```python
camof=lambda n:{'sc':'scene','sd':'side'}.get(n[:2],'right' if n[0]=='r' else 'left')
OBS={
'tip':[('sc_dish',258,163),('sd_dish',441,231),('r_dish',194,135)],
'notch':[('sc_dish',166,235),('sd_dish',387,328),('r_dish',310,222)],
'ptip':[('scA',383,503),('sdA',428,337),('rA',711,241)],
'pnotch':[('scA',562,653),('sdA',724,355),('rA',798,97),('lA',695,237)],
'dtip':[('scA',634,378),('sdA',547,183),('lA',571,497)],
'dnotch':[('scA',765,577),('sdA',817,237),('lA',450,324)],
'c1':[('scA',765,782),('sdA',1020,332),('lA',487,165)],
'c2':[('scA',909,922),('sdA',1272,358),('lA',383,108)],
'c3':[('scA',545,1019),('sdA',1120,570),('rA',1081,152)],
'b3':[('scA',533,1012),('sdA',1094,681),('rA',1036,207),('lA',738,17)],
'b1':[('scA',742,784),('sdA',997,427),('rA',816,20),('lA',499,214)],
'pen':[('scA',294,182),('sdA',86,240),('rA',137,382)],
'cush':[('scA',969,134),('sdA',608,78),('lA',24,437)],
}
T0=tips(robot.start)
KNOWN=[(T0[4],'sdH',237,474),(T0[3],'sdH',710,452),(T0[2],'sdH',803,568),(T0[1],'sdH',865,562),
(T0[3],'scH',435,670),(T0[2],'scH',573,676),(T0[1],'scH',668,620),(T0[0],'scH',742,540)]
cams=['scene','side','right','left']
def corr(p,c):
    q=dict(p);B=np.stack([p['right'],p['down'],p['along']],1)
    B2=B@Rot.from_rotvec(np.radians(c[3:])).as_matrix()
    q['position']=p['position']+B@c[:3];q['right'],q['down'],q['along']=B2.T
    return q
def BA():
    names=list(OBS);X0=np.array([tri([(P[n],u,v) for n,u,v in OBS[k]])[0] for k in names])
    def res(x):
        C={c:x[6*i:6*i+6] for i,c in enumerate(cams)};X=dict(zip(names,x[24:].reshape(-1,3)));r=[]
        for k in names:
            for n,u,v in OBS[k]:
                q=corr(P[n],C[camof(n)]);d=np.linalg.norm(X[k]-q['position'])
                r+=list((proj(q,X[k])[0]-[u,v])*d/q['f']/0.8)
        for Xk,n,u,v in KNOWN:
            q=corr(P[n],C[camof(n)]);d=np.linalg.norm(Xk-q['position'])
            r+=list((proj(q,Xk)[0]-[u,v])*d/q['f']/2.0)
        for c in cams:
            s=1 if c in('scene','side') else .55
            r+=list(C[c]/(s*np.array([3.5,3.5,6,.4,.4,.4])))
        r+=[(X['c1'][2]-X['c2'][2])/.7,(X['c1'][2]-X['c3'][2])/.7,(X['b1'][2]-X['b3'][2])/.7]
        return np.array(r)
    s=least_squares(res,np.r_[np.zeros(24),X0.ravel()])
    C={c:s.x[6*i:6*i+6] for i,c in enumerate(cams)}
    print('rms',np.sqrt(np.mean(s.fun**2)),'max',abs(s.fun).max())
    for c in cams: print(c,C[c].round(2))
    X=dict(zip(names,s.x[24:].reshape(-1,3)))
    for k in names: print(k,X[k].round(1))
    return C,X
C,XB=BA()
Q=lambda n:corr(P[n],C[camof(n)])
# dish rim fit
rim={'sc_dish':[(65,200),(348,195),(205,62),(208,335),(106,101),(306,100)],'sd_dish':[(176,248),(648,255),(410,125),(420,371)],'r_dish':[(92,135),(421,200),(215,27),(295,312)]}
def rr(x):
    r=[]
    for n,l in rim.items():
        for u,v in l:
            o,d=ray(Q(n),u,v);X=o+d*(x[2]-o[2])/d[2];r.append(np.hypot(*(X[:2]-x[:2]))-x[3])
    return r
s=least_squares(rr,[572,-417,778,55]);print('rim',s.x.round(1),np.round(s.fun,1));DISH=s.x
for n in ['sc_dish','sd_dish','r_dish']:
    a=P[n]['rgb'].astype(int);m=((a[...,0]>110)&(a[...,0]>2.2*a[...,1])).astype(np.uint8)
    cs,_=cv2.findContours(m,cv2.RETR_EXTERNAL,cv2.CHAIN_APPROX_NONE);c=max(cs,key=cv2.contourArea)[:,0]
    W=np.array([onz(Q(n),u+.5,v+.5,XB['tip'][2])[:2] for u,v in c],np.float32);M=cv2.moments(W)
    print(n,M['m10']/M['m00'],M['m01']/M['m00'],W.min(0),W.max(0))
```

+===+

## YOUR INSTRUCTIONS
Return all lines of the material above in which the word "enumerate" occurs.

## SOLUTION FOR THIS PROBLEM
        C={c:x[6*i:6*i+6] for i,c in enumerate(cams)};X=dict(zip(names,x[24:].reshape(-1,3)));r=[]
    C={c:s.x[6*i:6*i+6] for i,c in enumerate(cams)}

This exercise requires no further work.